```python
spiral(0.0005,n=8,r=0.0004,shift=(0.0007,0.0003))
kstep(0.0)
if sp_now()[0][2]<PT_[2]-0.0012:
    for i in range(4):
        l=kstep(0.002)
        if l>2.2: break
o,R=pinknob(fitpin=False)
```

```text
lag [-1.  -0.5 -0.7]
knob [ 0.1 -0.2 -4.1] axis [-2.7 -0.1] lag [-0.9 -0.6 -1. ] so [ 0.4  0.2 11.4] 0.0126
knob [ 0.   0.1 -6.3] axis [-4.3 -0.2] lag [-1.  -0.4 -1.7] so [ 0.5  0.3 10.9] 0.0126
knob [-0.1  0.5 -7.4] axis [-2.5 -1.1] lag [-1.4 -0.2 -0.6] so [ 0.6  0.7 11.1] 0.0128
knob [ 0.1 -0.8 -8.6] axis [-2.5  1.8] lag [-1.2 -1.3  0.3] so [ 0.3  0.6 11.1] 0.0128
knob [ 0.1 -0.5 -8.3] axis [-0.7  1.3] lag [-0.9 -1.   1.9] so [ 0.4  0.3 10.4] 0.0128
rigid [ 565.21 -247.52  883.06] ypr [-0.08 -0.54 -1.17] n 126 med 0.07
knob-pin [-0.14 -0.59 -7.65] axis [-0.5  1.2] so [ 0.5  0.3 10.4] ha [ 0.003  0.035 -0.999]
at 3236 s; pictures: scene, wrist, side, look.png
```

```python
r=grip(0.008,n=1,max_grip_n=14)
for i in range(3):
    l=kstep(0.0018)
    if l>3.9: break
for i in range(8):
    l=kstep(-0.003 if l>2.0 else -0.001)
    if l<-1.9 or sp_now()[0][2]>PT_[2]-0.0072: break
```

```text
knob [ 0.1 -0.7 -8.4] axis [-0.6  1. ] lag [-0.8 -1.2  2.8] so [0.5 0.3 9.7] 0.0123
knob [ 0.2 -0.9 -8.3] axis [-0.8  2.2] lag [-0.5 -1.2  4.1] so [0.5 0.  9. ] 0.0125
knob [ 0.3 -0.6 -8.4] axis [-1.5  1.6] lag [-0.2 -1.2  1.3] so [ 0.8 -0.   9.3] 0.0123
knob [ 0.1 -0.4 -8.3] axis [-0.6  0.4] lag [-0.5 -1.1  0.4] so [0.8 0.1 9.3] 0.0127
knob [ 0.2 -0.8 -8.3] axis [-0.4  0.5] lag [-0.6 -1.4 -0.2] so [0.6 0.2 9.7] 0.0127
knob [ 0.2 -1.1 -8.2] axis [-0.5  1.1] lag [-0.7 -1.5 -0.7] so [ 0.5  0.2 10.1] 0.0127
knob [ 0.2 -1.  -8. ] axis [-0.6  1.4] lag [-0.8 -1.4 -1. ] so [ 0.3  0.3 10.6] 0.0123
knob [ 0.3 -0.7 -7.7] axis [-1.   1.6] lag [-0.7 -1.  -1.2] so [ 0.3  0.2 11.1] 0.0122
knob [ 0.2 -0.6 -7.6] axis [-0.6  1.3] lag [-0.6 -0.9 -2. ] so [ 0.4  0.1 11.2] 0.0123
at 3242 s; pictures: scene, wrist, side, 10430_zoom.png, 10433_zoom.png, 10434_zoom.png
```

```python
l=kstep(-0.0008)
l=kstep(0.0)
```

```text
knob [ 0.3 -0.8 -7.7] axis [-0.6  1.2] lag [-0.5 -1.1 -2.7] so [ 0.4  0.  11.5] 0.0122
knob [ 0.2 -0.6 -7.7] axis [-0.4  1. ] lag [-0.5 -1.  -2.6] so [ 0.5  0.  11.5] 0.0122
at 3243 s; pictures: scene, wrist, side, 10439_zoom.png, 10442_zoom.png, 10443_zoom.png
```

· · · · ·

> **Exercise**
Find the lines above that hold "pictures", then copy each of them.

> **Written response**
at 3236 s; pictures: scene, wrist, side, look.png
at 3242 s; pictures: scene, wrist, side, 10430_zoom.png, 10433_zoom.png, 10434_zoom.png
at 3243 s; pictures: scene, wrist, side, 10439_zoom.png, 10442_zoom.png, 10443_zoom.png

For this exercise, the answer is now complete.